При таком подходе к теме Шекспира умаляется живой интерес, который сохраняет его трагедия для потомства. К тому же при этом отвлекаются и от характерного для эпохи Возрождения интереса к человеческой личности как высшей ценности и основного предмета искусства. Иначе говоря, этот мнимый, модернизирующий историзм игнорирует историческое своеобразие гуманистического реализма Возрождения.

Вообразим, однако, что у Лира не три дочери, а только две: Гонерилья и Корделия. Ответ Корделии не удовлетворил короля, и он отдает все королевство Гонерилье. Изменилось бы что-нибудь в судьбе Лира? Он подвергся бы тем же унижениям, так же скитался бы в степи, горечь обиды была бы еще острей, неблагодарность дочери еще более чудовищной. Глостер, – параллельный Лиру образ, у которого только два сына, – разделяет его судьбу. Трагедия, таким образом, сохранила бы свою остроту, несколько изменившись в деталях (не было бы заигрывания Эдмунда с двумя сестрами и т. п.), хотя единство государства не было бы нарушено.

Теперь вообразим другой вариант. У короля Лира, как показано в трагедии, три дочери, но после ответа Корделии Лир оставляет себе предназначенную ей треть государства. В этом случае король не мог бы оказаться нищим, безумие и сцены в степи немыслимы, и трагедии нет, хотя «кусков государства» не два, а целых три. И если бы у Лира было, как у Даная, пятьдесят дочерей, оставь он себе хоть одну пятидесятую часть государства, – ситуация этой трагедии уже невозможна, хотя «дробить государство» на пятьдесят «кусков», что и говорить, нехорошо.

Нетрудно заметить, что трагедия «Отелло» сохраняется и без героя-мавра, что роль расового момента в интриге отнюдь не решающая, так как перед нами трагедия человека Возрождения, а не мавра в европейском обществе (которое, к слову сказать, в лице венецианского сената умеет ценить его заслуги).

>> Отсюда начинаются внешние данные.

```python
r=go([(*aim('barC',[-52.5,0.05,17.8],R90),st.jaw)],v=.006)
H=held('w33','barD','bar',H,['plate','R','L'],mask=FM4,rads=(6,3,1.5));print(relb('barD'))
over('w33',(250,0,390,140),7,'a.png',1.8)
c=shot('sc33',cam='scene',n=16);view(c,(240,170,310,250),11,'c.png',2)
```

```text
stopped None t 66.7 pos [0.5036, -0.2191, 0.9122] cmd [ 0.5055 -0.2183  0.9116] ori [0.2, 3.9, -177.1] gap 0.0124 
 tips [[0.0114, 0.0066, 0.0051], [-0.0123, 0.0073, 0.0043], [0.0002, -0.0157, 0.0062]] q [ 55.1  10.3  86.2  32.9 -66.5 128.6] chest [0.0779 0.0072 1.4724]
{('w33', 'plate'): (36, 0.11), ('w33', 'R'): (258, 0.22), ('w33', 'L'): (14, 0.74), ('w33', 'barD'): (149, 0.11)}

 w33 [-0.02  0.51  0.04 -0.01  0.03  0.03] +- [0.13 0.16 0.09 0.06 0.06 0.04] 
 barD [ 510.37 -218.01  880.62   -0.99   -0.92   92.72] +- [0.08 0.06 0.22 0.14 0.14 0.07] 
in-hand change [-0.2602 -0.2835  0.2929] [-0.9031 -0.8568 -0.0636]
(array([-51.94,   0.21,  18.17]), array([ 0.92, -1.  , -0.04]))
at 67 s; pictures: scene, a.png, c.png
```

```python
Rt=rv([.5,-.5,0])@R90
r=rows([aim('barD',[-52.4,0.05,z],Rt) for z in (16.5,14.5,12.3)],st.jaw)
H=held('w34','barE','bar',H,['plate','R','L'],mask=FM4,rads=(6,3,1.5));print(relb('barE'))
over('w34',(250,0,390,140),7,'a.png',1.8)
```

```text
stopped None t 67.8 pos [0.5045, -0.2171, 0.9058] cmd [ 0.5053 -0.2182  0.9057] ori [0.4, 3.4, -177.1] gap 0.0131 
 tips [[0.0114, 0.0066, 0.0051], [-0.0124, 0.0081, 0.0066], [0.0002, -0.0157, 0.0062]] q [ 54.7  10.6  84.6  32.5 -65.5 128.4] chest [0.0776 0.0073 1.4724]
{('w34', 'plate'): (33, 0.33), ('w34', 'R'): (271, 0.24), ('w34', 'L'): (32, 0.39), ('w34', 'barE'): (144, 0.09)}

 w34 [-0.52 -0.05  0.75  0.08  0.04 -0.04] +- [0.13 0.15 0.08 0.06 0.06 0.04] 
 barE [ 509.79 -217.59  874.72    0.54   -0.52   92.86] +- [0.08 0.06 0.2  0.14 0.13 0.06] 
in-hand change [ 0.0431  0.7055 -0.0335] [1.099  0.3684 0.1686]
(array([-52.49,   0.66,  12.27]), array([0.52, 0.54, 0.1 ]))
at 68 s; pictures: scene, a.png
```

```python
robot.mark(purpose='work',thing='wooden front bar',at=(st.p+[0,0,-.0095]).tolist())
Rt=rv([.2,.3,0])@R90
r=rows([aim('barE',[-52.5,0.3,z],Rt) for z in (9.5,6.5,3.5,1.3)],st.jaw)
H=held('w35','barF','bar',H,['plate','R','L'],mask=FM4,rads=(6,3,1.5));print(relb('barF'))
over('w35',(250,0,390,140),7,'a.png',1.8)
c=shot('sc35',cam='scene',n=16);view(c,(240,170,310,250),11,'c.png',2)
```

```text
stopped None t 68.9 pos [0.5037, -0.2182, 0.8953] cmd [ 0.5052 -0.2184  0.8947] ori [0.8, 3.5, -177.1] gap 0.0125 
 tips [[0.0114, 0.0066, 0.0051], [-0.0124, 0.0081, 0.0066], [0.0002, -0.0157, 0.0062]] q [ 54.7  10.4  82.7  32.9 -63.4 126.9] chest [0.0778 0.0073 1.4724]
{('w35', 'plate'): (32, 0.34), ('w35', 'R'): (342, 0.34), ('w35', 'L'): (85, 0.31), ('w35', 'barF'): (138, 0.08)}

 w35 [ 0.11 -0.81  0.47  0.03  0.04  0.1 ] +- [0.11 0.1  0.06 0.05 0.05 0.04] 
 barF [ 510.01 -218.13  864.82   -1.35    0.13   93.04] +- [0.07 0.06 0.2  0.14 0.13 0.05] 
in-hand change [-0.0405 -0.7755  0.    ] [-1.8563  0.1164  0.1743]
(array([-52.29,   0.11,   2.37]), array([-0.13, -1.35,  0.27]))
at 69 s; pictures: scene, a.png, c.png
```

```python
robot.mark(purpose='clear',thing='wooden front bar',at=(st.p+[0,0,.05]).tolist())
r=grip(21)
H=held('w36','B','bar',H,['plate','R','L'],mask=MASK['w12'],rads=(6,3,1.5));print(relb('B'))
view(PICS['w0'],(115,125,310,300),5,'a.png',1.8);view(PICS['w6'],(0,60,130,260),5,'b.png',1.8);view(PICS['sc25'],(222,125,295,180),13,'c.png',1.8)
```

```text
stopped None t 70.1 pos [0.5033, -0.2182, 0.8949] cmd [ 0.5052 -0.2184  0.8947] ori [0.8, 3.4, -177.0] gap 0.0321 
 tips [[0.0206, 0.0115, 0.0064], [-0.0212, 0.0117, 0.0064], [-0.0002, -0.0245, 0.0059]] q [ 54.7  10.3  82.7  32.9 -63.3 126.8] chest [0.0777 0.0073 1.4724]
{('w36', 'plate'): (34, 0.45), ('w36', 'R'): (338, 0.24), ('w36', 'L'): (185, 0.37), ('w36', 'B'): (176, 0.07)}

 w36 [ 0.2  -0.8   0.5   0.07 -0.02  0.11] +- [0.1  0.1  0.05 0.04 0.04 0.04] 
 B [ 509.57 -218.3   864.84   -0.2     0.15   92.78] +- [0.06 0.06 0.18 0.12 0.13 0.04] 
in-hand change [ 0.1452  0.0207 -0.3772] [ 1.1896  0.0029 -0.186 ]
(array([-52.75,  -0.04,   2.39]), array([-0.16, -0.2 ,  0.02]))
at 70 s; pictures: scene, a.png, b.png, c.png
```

Шекспир-трагик еще не исходит в своей поэтической теме из безличного государства, общественного долга и тому подобных начал, стоящих над героем и введенных в поэзию классицизмом как художественное завоевание Нового времени. Он только подводит мысль читателя к этим началам, как определяющим условиям человеческой жизни. Тема Шекспира еще не выступает непосредственно как социально-историческая тема, характерная для новейшей драмы, хотя проблематика его трагедии с замечательным реализмом отражает социальную жизнь его эпохи. Именно в том, как Шекспир обосновывает трагедию человеческих чувств, мы видим его глубокий интерес к материальным коллизиям, к социальным проблемам века. Ведь сама идея свободного, ничем не скованного, сильного и прекрасного человека возникла из того социального переворота, из тех великих исторических изменений, которые поставили умы Возрождения перед необходимостью оценить происходящий социальный процесс, разобраться в том, что он сулит для расцвета человеческой личности.

Тема Шекспира, как и мышление всего гуманизма, носит «антропологический» характер. Шекспир исходит в своих трагедиях из возможностей свободного человека, идеализированного в духе Ренессанса до уровня героя. Трагедия Шекспира основана на гибели этого героя в связи с торжеством устоев нового буржуазного и абсолютистского общества.

Анализ развития магистральной темы творчества зрелого Шекспира (и темы всего позднего Возрождения) удобнее всего начать с «Отелло».

В первых двух действиях трагедии Отелло воплощает то представление о человеке, к которому пришел высокий Ренессанс. Это – гуманистическая вера в человека как творца своей судьбы, вера в «пантагрюэльски» гармоническое проявление естественных, свободных страстей.